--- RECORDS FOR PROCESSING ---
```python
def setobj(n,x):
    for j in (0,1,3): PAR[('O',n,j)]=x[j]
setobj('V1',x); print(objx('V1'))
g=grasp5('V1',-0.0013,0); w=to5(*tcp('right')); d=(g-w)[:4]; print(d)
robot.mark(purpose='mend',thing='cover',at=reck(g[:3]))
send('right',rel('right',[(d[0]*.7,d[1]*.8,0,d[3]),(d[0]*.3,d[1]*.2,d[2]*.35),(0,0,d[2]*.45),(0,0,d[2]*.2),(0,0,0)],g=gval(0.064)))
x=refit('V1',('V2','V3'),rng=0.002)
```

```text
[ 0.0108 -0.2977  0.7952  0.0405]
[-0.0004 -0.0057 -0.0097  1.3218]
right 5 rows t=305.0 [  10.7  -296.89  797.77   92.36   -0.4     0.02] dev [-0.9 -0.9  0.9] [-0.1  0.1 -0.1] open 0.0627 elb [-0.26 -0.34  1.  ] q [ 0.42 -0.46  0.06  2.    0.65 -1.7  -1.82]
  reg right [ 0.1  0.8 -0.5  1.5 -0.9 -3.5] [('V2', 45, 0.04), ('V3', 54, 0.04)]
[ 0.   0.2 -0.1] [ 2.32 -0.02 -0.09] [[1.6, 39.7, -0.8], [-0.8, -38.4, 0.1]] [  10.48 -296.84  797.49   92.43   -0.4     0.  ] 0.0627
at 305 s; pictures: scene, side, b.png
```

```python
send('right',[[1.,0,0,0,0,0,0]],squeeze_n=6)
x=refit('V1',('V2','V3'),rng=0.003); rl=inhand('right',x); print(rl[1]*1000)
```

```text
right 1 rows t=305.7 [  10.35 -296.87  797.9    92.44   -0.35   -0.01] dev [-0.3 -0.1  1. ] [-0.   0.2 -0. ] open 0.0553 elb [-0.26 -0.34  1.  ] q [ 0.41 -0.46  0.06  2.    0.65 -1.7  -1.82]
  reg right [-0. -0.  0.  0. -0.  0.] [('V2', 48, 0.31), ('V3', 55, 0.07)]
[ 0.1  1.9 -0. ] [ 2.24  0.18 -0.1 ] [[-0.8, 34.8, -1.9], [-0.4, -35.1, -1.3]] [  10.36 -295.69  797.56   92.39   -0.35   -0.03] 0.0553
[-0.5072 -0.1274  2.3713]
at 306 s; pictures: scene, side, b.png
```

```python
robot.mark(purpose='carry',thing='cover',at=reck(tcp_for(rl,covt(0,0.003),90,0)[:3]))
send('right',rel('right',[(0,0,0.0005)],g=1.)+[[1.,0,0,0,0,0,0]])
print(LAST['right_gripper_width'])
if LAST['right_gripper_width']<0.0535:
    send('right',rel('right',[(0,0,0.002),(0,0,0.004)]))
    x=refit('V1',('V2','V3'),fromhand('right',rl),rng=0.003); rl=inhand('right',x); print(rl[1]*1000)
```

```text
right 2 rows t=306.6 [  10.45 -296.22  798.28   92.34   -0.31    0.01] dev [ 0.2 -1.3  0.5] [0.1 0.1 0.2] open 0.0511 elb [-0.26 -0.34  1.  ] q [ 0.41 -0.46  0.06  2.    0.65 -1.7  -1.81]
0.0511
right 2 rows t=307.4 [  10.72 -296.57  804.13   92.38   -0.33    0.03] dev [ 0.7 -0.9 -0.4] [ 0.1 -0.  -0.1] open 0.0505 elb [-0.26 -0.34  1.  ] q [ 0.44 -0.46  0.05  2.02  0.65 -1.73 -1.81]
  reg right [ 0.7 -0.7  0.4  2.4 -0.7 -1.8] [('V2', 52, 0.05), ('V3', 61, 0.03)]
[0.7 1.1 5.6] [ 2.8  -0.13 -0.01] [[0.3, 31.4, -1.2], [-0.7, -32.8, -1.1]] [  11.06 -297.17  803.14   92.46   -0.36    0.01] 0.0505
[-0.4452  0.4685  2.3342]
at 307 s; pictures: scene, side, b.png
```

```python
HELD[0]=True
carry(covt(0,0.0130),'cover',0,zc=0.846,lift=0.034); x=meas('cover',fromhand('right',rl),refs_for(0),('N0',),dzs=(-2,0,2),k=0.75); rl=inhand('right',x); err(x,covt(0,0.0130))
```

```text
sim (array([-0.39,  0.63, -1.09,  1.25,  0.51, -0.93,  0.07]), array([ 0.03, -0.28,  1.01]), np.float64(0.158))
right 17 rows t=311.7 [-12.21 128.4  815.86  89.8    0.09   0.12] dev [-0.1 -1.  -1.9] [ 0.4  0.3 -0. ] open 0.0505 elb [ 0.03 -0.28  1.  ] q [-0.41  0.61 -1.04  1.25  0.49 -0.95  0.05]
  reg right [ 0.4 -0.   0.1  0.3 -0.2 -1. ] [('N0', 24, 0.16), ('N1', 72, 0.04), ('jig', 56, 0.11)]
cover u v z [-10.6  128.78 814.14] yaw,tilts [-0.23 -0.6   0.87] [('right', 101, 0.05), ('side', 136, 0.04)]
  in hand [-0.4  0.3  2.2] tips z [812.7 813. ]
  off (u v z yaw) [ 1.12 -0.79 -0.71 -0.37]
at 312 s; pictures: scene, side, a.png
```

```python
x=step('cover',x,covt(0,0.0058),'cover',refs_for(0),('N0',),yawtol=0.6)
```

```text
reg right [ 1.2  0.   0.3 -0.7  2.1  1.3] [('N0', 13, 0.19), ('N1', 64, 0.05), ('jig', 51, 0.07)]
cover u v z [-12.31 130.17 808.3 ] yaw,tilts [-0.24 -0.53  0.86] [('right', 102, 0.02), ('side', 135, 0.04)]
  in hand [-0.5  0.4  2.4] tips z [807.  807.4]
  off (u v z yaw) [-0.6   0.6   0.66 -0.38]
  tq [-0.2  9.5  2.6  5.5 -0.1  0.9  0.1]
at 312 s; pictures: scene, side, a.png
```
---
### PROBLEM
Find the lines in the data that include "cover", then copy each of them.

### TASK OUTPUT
robot.mark(purpose='mend',thing='cover',at=reck(g[:3]))
robot.mark(purpose='carry',thing='cover',at=reck(tcp_for(rl,covt(0,0.003),90,0)[:3]))
carry(covt(0,0.0130),'cover',0,zc=0.846,lift=0.034); x=meas('cover',fromhand('right',rl),refs_for(0),('N0',),dzs=(-2,0,2),k=0.75); rl=inhand('right',x); err(x,covt(0,0.0130))
cover u v z [-10.6  128.78 814.14] yaw,tilts [-0.23 -0.6   0.87] [('right', 101, 0.05), ('side', 136, 0.04)]
x=step('cover',x,covt(0,0.0058),'cover',refs_for(0),('N0',),yawtol=0.6)
cover u v z [-12.31 130.17 808.3 ] yaw,tilts [-0.24 -0.53  0.86] [('right', 102, 0.02), ('side', 135, 0.04)]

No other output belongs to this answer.